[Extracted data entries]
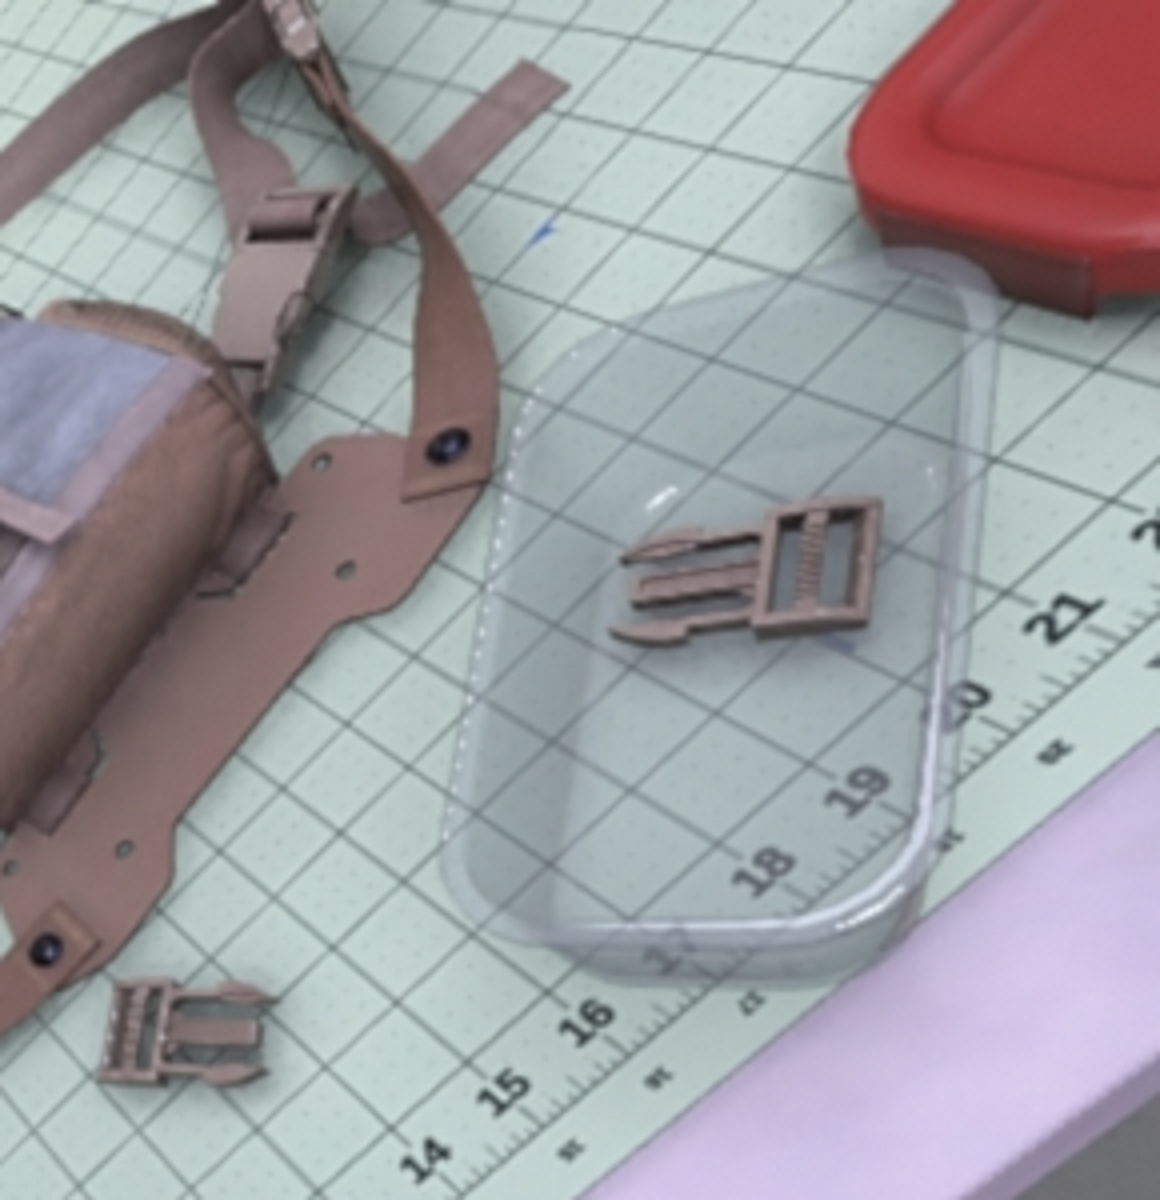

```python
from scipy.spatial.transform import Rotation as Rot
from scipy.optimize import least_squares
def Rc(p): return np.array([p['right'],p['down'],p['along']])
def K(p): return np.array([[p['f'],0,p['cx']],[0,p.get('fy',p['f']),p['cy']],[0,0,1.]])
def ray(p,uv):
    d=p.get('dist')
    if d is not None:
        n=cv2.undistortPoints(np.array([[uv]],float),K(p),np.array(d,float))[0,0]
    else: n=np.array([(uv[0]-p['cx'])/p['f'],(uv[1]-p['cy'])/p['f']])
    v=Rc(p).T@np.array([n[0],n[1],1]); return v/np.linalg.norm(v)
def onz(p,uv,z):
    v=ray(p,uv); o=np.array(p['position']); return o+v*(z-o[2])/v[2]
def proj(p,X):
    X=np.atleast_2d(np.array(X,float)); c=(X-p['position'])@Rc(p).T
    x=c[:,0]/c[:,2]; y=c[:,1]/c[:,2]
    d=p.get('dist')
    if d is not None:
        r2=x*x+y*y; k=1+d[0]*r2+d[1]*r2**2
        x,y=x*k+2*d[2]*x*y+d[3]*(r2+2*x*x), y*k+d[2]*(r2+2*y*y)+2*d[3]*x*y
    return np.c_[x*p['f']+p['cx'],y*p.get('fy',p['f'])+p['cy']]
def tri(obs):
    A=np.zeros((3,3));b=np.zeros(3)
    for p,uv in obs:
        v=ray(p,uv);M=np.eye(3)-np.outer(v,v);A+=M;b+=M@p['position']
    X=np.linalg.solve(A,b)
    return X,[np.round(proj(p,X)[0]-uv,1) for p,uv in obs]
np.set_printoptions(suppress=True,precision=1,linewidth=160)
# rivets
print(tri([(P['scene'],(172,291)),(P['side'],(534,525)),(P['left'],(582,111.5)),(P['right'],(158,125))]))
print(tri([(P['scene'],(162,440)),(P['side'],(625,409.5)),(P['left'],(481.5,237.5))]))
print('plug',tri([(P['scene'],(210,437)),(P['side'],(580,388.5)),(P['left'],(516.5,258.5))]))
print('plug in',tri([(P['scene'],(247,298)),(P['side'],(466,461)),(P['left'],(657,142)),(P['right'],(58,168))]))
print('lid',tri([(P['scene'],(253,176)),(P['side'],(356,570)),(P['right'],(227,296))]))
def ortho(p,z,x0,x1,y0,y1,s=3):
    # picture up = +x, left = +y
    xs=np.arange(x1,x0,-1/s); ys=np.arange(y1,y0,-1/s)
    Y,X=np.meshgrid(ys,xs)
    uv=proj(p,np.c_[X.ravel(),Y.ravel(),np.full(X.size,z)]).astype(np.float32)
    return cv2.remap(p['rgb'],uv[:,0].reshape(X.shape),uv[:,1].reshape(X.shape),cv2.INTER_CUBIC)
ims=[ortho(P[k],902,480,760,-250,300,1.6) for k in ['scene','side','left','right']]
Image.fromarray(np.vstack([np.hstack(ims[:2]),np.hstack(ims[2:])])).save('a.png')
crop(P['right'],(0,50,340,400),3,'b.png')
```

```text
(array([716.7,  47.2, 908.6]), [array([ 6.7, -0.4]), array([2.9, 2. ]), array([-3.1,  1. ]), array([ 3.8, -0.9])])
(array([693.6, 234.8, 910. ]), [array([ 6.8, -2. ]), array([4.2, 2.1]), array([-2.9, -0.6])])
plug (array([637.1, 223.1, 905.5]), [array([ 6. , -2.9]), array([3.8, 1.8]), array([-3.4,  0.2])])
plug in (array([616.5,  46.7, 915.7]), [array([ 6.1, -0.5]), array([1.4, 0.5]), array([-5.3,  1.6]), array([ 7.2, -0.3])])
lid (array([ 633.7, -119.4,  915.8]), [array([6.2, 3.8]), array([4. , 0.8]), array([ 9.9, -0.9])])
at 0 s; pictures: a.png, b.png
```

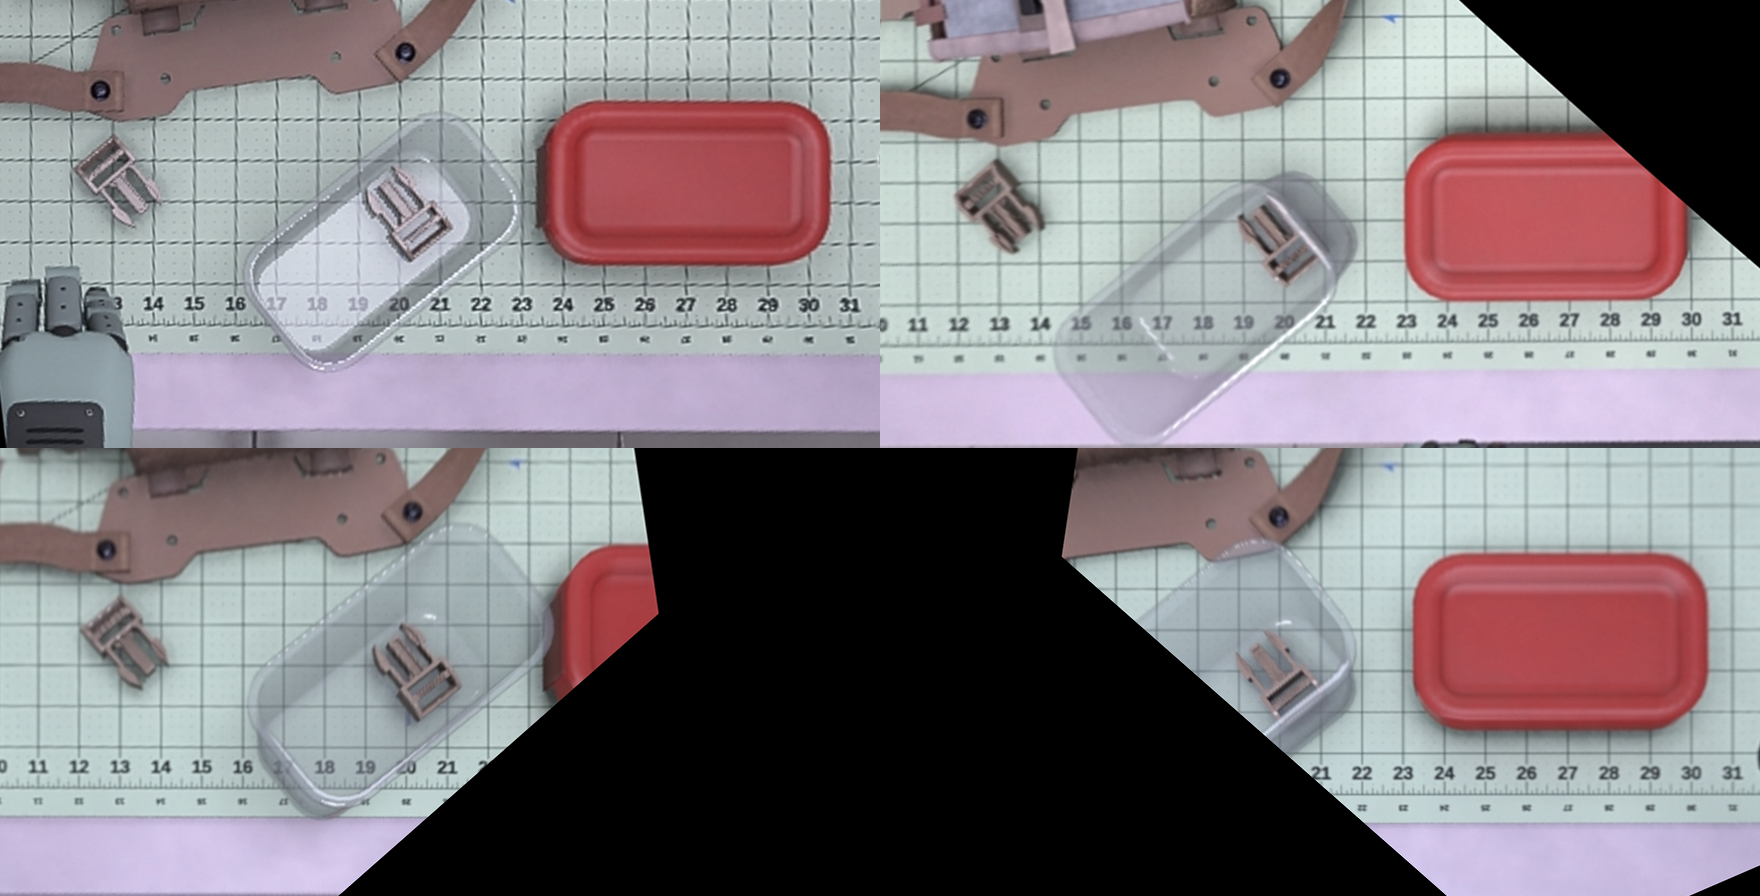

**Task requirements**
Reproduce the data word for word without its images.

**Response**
```python
from scipy.spatial.transform import Rotation as Rot
from scipy.optimize import least_squares
def Rc(p): return np.array([p['right'],p['down'],p['along']])
def K(p): return np.array([[p['f'],0,p['cx']],[0,p.get('fy',p['f']),p['cy']],[0,0,1.]])
def ray(p,uv):
    d=p.get('dist')
    if d is not None:
        n=cv2.undistortPoints(np.array([[uv]],float),K(p),np.array(d,float))[0,0]
    else: n=np.array([(uv[0]-p['cx'])/p['f'],(uv[1]-p['cy'])/p['f']])
    v=Rc(p).T@np.array([n[0],n[1],1]); return v/np.linalg.norm(v)
def onz(p,uv,z):
    v=ray(p,uv); o=np.array(p['position']); return o+v*(z-o[2])/v[2]
def proj(p,X):
    X=np.atleast_2d(np.array(X,float)); c=(X-p['position'])@Rc(p).T
    x=c[:,0]/c[:,2]; y=c[:,1]/c[:,2]
    d=p.get('dist')
    if d is not None:
        r2=x*x+y*y; k=1+d[0]*r2+d[1]*r2**2
        x,y=x*k+2*d[2]*x*y+d[3]*(r2+2*x*x), y*k+d[2]*(r2+2*y*y)+2*d[3]*x*y
    return np.c_[x*p['f']+p['cx'],y*p.get('fy',p['f'])+p['cy']]
def tri(obs):
    A=np.zeros((3,3));b=np.zeros(3)
    for p,uv in obs:
        v=ray(p,uv);M=np.eye(3)-np.outer(v,v);A+=M;b+=M@p['position']
    X=np.linalg.solve(A,b)
    return X,[np.round(proj(p,X)[0]-uv,1) for p,uv in obs]
np.set_printoptions(suppress=True,precision=1,linewidth=160)
# rivets
print(tri([(P['scene'],(172,291)),(P['side'],(534,525)),(P['left'],(582,111.5)),(P['right'],(158,125))]))
print(tri([(P['scene'],(162,440)),(P['side'],(625,409.5)),(P['left'],(481.5,237.5))]))
print('plug',tri([(P['scene'],(210,437)),(P['side'],(580,388.5)),(P['left'],(516.5,258.5))]))
print('plug in',tri([(P['scene'],(247,298)),(P['side'],(466,461)),(P['left'],(657,142)),(P['right'],(58,168))]))
print('lid',tri([(P['scene'],(253,176)),(P['side'],(356,570)),(P['right'],(227,296))]))
def ortho(p,z,x0,x1,y0,y1,s=3):
    # picture up = +x, left = +y
    xs=np.arange(x1,x0,-1/s); ys=np.arange(y1,y0,-1/s)
    Y,X=np.meshgrid(ys,xs)
    uv=proj(p,np.c_[X.ravel(),Y.ravel(),np.full(X.size,z)]).astype(np.float32)
    return cv2.remap(p['rgb'],uv[:,0].reshape(X.shape),uv[:,1].reshape(X.shape),cv2.INTER_CUBIC)
ims=[ortho(P[k],902,480,760,-250,300,1.6) for k in ['scene','side','left','right']]
Image.fromarray(np.vstack([np.hstack(ims[:2]),np.hstack(ims[2:])])).save('a.png')
crop(P['right'],(0,50,340,400),3,'b.png')
```

```text
(array([716.7,  47.2, 908.6]), [array([ 6.7, -0.4]), array([2.9, 2. ]), array([-3.1,  1. ]), array([ 3.8, -0.9])])
(array([693.6, 234.8, 910. ]), [array([ 6.8, -2. ]), array([4.2, 2.1]), array([-2.9, -0.6])])
plug (array([637.1, 223.1, 905.5]), [array([ 6. , -2.9]), array([3.8, 1.8]), array([-3.4,  0.2])])
plug in (array([616.5,  46.7, 915.7]), [array([ 6.1, -0.5]), array([1.4, 0.5]), array([-5.3,  1.6]), array([ 7.2, -0.3])])
lid (array([ 633.7, -119.4,  915.8]), [array([6.2, 3.8]), array([4. , 0.8]), array([ 9.9, -0.9])])
at 0 s; pictures: a.png, b.png
```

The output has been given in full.